Direct to the Palestinians — Autonomy and Statehood

It was not until the late 1970s that the Palestinians themselves were directly offered a pathway to sovereignty. Under the 1978 Camp David Accords between Israel and Egypt, the Palestinians were promised five years of autonomy in the West Bank and Gaza, followed by negotiations for their final status. The Palestine Liberation Organization (PLO) rejected the offer; Egypt took the deal for itself and signed a peace treaty.

The Oslo Accords of 1993–1995 marked the first time the PLO formally engaged in a peace process with Israel. The Accords created the Palestinian Authority and a phased Israeli withdrawal from parts of the West Bank and Gaza, with the expectation that negotiations would lead to a Palestinian state. But those final talks stalled, derailed by terrorism, mistrust, and political calculation.

The Near Misses — and the Missed Chances

At Camp David in 2000, Israeli Prime Minister Ehud Barak offered Yasser Arafat a state on approximately 94% of the West Bank, all of Gaza, a shared Jerusalem, and land swaps to compensate for territory kept by Israel. President Bill Clinton called it “a historic opportunity.” Arafat walked away without a counter-offer, and the Second Intifada began weeks later.

The 2001 Taba Talks improved the offer to 97% of the West Bank, but again no agreement was reached. In 2008, Prime Minister Ehud Olmert made a similar — some say even more generous — offer to Mahmoud Abbas. Abbas has admitted he never responded in time.

Even in 2014, US Secretary of State John Kerry brokered a framework for a two-state deal along 1967 lines with land swaps. Talks collapsed with each side blaming the other. In 2020, the Trump administration proposed a $50 billion investment package alongside Palestinian statehood, contingent on disarming terror groups and recognising Israel as the Jewish state. The Palestinian Authority refused to even discuss it.

What This History Means

This unbroken chain of rejections is not a footnote to the conflict — it is its central feature. Each time a Palestinian state has been offered, it has come with a single condition: recognition of Israel’s right to exist in peace and security. And each time, that condition has been refused.
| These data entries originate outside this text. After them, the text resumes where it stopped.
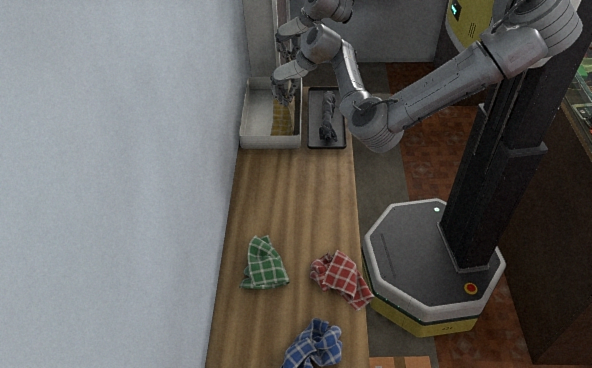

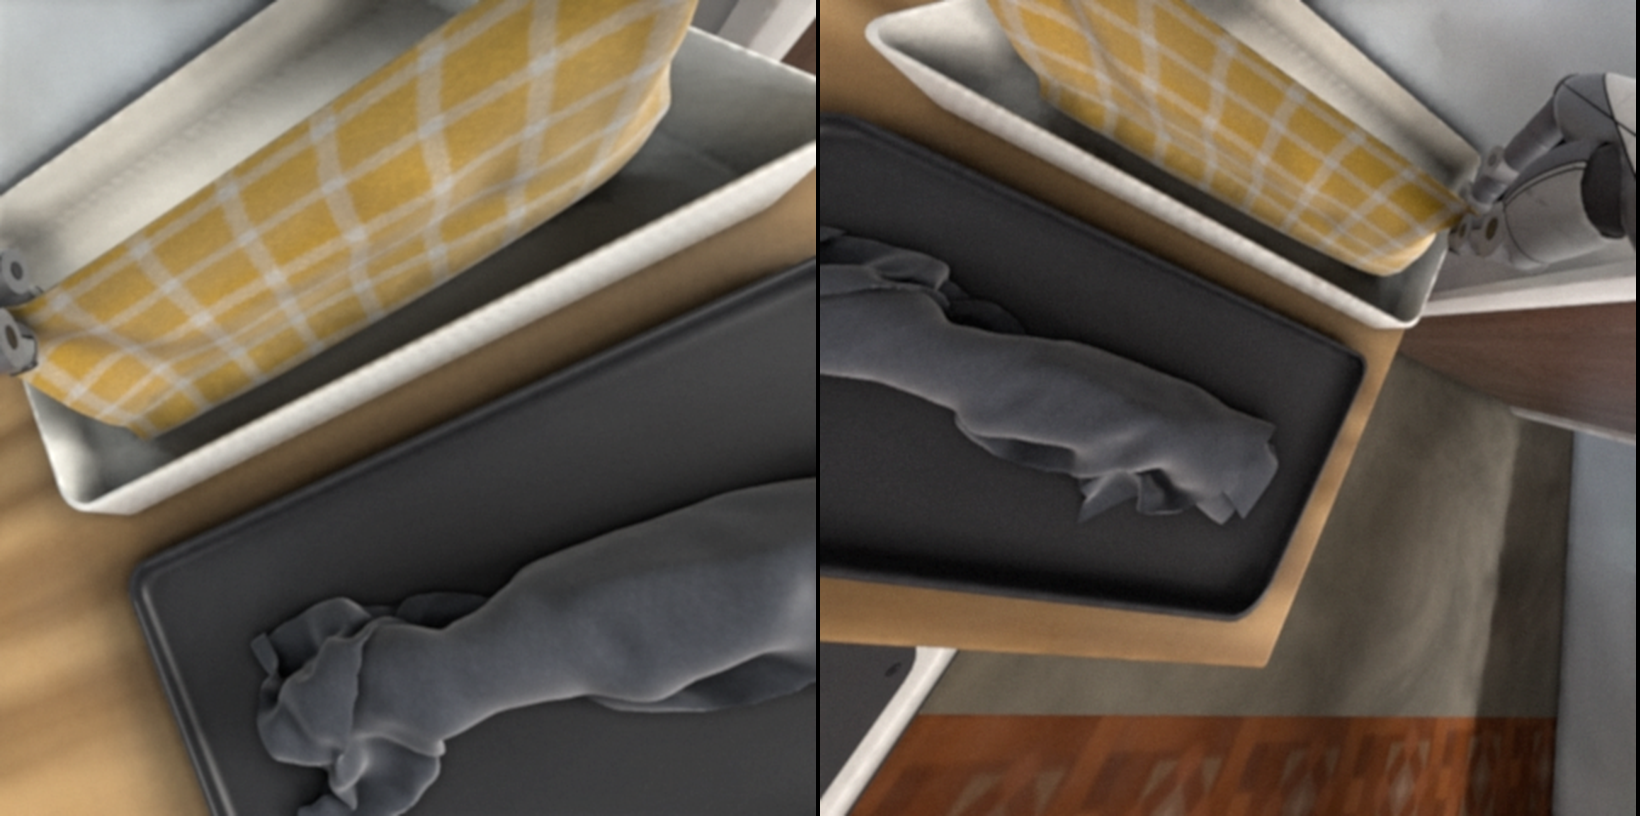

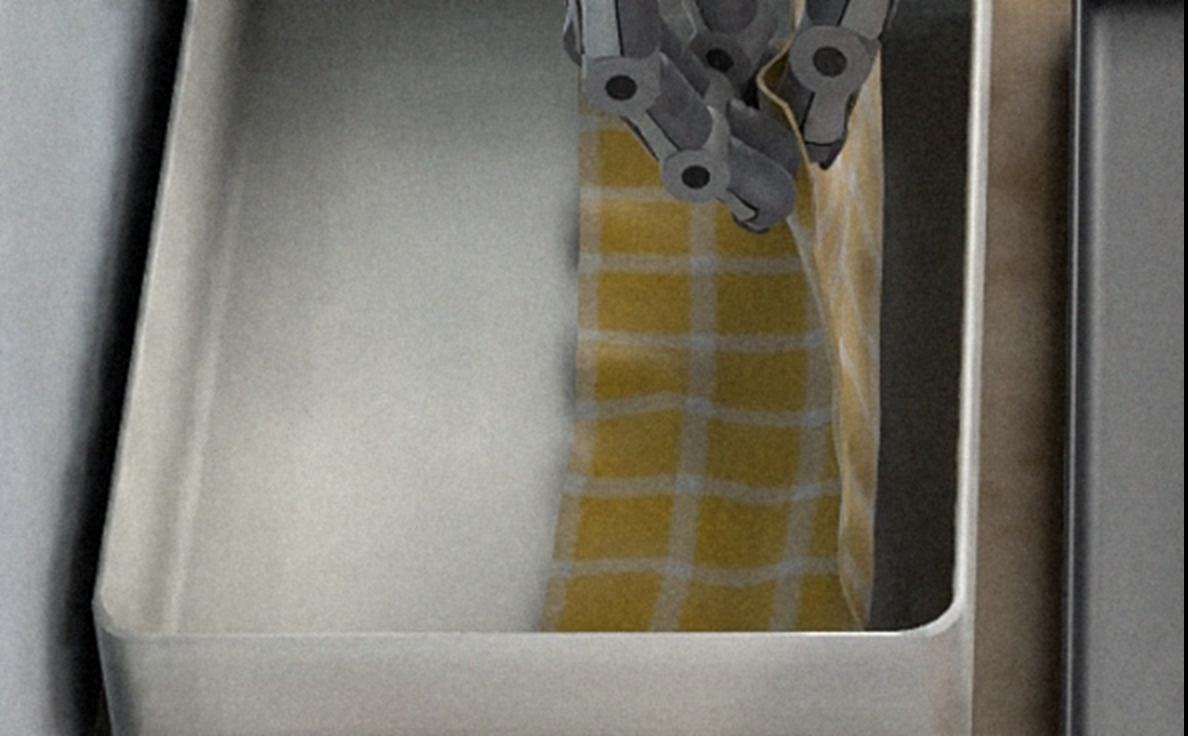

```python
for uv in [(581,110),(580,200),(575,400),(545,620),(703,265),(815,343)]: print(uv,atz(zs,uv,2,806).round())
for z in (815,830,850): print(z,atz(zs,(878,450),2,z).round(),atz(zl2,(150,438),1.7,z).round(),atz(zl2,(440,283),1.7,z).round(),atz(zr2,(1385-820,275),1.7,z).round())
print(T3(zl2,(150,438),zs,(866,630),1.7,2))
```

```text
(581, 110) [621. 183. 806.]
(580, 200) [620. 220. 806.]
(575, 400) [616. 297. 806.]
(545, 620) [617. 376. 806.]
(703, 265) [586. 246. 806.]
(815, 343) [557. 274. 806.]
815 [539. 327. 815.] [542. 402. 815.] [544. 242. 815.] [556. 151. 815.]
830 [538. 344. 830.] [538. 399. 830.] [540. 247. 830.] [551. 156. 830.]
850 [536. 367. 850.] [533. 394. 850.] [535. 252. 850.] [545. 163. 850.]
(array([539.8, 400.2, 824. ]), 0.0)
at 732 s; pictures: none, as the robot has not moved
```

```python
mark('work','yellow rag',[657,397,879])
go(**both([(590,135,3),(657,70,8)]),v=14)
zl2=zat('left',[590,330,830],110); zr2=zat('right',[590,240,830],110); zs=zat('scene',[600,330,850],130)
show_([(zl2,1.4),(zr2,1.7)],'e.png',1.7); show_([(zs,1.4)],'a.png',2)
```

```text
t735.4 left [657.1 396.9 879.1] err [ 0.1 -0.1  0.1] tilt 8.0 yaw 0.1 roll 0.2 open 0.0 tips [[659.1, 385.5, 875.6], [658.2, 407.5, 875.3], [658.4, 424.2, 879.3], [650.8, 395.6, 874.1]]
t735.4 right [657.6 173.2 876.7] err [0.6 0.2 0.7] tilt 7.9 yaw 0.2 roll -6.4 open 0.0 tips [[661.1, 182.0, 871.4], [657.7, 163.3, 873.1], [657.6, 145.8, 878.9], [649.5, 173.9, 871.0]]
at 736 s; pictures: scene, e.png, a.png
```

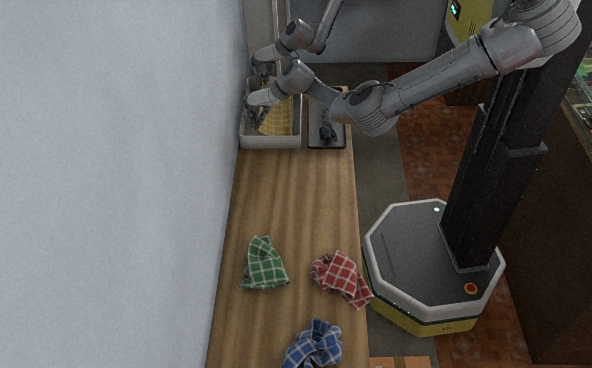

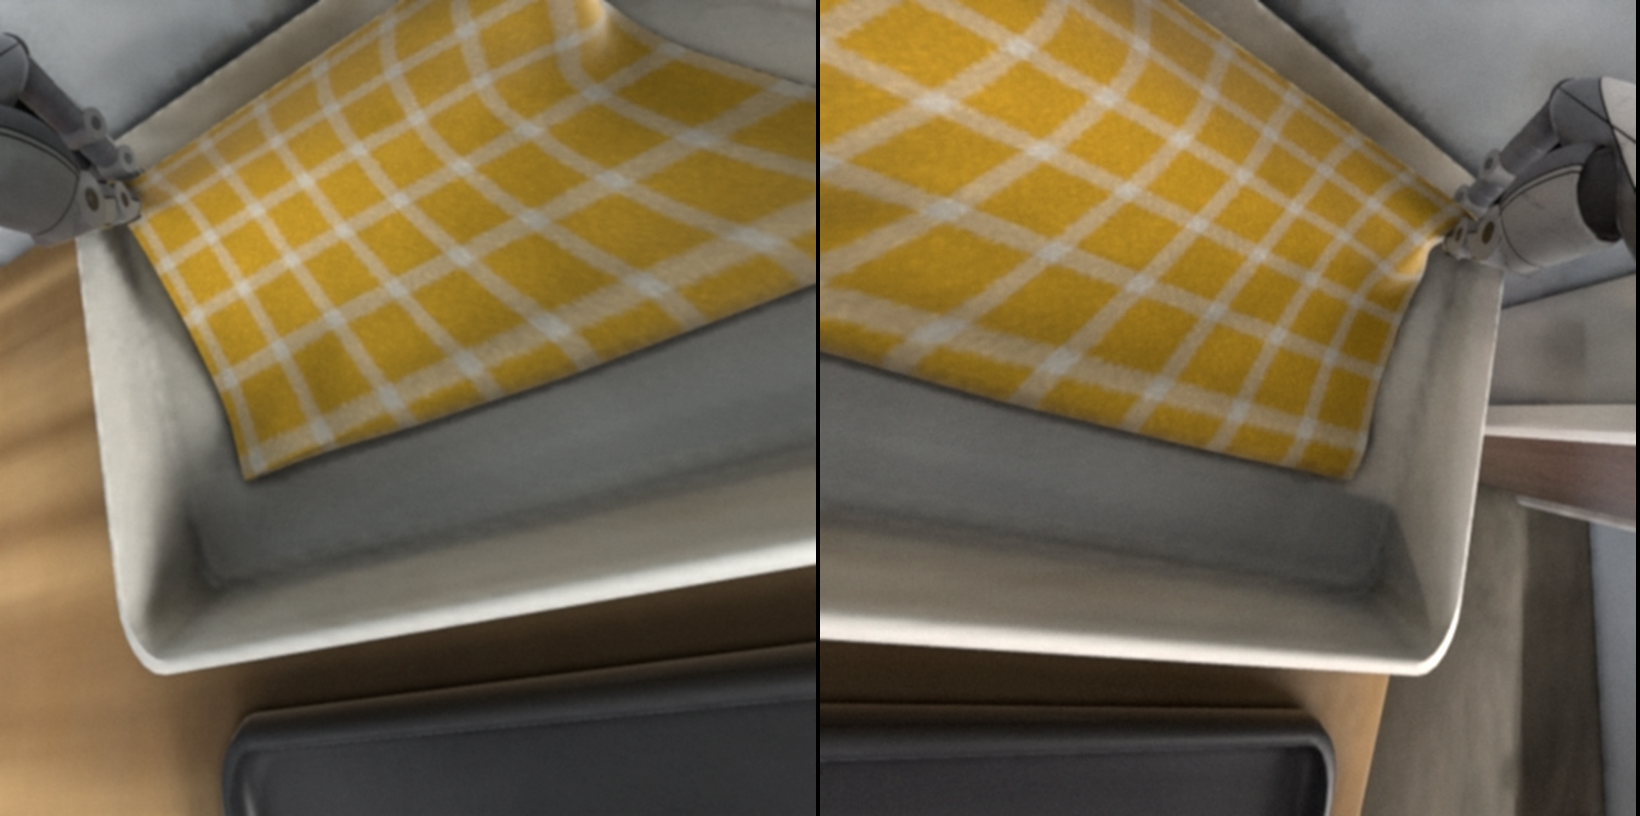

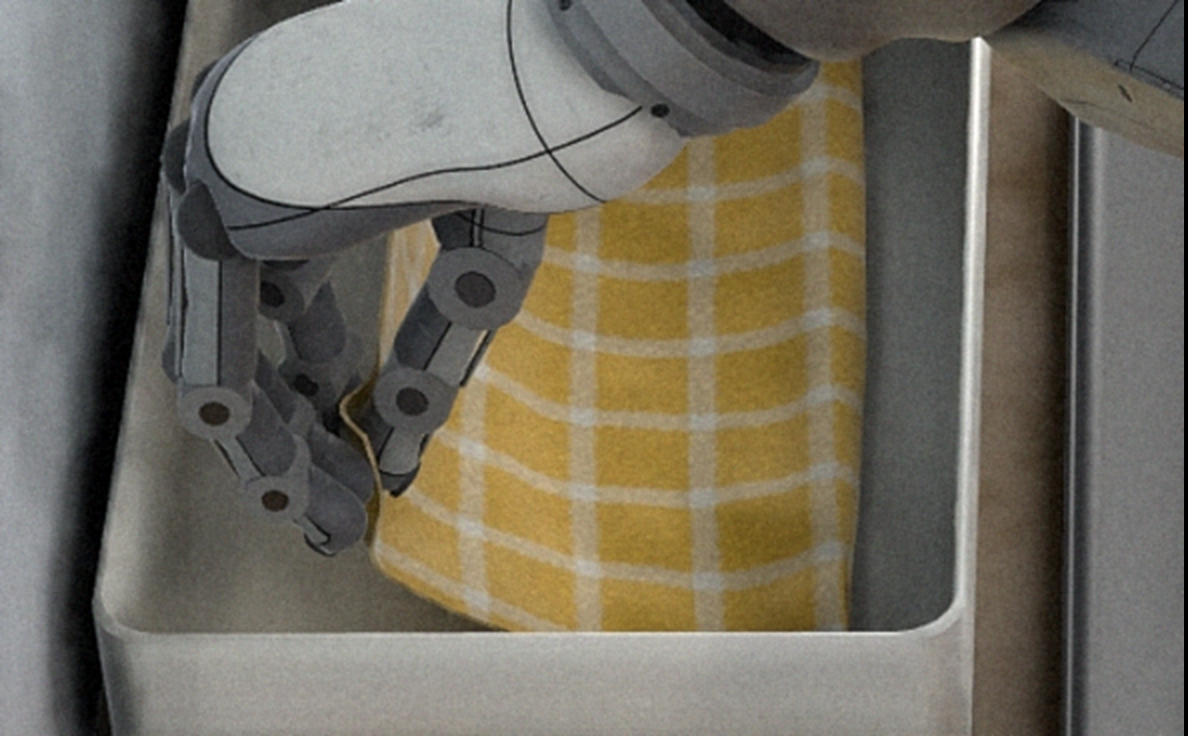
When New Zealanders hear claims that Israel “prevents” a Palestinian state, the historical record tells a different story. Israel has shown willingness to make painful territorial compromises for peace. The UN has endorsed partition. The stumbling block has been the unwillingness of Palestinian leaders — and for decades, the wider Arab world — to accept the legitimacy of the Jewish state.

As long as that remains unchanged, the map will not change either.


Key Takeaways

  • The UN directly offered partition twice (1937 via Peel Commission under British auspices, and 1947 via UNGA 181).
  • Israel (and sometimes the US) has offered multiple variations of “land for peace” and statehood since 1948.
  • Arab states initially rejected any partition or recognition of Israel until Egypt’s 1979 treaty; Palestinians have repeatedly rejected or not responded to statehood offers that involved mutual recognition and security arrangements.

The consistent sticking points have been: recognition of Israel as the nation-state of the Jewish people, Palestinian right of return, borders, Jerusalem, and security control.